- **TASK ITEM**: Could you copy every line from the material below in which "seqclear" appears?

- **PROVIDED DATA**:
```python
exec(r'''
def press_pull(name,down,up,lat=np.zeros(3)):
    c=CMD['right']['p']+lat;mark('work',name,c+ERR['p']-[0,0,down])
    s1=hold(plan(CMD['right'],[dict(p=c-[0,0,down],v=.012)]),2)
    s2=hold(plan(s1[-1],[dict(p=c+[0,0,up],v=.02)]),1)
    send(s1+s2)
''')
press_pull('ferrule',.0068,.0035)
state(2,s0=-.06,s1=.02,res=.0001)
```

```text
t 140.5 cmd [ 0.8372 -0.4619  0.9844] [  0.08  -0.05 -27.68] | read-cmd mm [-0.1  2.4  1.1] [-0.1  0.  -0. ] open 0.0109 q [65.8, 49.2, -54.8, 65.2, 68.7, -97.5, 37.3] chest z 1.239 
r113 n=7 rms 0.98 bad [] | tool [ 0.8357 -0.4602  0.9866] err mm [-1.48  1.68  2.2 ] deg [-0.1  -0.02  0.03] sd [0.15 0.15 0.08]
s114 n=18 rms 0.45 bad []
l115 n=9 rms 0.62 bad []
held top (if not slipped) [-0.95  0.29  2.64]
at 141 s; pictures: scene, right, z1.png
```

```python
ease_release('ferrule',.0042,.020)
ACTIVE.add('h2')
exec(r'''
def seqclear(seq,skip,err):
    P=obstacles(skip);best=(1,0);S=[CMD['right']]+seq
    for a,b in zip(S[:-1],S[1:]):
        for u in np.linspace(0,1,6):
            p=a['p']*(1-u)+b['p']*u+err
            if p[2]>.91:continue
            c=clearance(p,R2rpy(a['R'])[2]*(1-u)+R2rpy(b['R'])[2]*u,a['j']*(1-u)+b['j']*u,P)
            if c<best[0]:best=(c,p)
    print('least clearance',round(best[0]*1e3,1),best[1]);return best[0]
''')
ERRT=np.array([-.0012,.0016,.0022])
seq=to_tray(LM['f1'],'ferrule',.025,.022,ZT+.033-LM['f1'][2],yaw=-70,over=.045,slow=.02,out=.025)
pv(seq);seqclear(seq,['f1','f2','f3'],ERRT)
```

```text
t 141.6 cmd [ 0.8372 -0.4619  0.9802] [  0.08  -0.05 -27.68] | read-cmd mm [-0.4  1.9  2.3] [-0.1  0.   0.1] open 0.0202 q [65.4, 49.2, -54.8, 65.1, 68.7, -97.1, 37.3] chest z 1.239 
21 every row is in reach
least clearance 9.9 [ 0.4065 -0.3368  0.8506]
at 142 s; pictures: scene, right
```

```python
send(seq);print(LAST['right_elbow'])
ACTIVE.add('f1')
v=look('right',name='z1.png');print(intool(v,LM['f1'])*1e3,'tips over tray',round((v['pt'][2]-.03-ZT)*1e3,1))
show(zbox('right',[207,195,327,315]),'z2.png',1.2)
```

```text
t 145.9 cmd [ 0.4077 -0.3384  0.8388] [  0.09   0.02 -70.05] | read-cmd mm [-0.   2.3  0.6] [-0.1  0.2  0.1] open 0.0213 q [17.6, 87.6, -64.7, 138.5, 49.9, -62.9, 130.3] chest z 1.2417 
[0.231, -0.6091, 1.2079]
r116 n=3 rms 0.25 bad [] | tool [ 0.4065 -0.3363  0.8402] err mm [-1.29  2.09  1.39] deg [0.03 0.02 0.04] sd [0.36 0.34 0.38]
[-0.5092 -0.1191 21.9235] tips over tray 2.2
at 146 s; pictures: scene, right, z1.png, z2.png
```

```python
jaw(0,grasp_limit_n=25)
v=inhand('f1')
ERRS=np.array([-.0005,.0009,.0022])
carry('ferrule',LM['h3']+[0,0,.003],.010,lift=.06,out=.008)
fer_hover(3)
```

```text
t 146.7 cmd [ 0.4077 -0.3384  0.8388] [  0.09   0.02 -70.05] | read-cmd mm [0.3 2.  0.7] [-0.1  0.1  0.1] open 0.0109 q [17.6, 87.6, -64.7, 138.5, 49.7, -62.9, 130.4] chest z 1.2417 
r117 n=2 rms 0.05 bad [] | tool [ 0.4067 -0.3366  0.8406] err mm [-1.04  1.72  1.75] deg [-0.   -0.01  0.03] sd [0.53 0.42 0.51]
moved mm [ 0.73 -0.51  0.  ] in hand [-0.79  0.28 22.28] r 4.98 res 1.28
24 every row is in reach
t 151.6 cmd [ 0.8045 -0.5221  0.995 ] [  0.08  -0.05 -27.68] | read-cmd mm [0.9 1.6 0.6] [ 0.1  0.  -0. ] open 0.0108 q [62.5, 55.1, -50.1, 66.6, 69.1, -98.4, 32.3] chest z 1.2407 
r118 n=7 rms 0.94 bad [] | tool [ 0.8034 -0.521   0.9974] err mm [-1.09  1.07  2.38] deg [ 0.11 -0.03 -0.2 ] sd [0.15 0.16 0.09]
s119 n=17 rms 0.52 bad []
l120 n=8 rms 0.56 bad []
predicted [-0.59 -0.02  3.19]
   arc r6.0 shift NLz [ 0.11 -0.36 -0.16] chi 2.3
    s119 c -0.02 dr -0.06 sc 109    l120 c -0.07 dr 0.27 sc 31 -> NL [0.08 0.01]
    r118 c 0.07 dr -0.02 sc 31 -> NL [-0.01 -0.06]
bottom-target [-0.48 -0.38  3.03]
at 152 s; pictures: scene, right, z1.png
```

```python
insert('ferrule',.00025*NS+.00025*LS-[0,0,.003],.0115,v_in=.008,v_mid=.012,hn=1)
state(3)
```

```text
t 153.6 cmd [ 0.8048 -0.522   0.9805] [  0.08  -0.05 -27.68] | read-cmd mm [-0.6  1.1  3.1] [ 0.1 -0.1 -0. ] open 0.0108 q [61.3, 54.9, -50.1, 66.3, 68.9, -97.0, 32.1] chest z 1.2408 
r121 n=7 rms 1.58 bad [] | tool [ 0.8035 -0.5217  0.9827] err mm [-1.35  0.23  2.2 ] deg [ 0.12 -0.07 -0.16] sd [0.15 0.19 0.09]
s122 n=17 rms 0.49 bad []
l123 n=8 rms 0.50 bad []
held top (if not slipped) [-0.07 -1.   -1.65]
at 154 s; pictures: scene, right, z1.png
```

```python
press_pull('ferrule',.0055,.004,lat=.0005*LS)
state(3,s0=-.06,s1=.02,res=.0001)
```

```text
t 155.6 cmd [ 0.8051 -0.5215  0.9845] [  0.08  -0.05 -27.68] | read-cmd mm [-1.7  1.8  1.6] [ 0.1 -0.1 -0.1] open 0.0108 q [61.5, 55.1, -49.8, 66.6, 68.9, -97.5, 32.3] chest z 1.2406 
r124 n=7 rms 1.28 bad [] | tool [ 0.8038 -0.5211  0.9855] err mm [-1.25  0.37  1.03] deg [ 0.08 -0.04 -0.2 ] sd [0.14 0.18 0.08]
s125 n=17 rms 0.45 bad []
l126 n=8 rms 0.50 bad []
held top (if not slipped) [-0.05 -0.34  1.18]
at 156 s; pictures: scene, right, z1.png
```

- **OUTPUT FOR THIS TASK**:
def seqclear(seq,skip,err):
pv(seq);seqclear(seq,['f1','f2','f3'],ERRT)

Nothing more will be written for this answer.